Svolta nell'inchiesta: Mamma e figlia avvelenate con ricina News

Svolta nell'inchiesta: Mamma e figlia avvelenate con ricina

L'indagine sul tragico caso di avvelenamento da ricina che ha colpito Antonella Di Ielsi e sua figlia Sara Di Vita a Pietracatella accelera nuovamente. Gli investigatori della Questura di Campobasso hanno ripreso gli interrogatori, in una fase cruciale per delineare responsabilità e moventi dietro questa oscura tragedia avvenuta lo scorso dicembre.

Questa mattina, alcuni familiari delle vittime sono stati nuovamente ascoltati, focalizzandosi su aspetti personali e dinamiche interne. Inoltre, nel pomeriggio, sarà riascoltato l'infermiere che ha somministrato una flebo a casa delle vittime, un dettaglio che potrebbe essere chiave per comprendere gli eventi di quelle ore critiche. Ancora da definire è l'interrogatorio di Laura Di Vita, cugina del marito di Antonella e padre di Sara, Gianni Di Vita, che rimane una figura centrale nelle indagini.

Le indagini si estendono anche al di fuori dell'ambiente domestico, con un'attenzione particolare alle conversazioni online riguardanti la ricina, sviluppatesi nei mesi precedenti. La Procura e la polizia hanno richiesto l'assistenza dello Sco per analizzare dispositivi elettronici e identità digitali, nel tentativo di scoprire eventuali legami con il caso.

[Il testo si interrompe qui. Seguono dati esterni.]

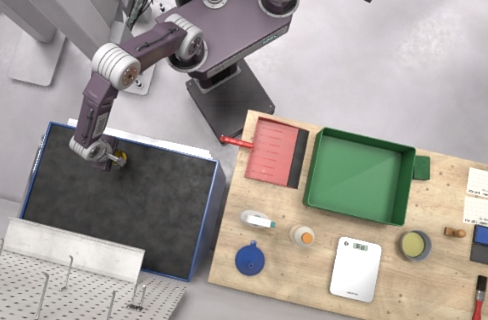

Un altro aspetto rilevante è l'indagine sul piano umano e relazionale. Gli investigatori hanno convocato don Stefano Fracassi, il parroco che ha officiato i funerali e che potrebbe avere raccolto confidenze significative da Antonella il giorno di Natale, quando Sara ha iniziato a manifestare i primi sintomi. Le informazioni raccolte potrebbero rivelare tensioni familiari o conflitti non ancora emersi, contribuendo a chiarire le dinamiche dietro questo drammatico evento.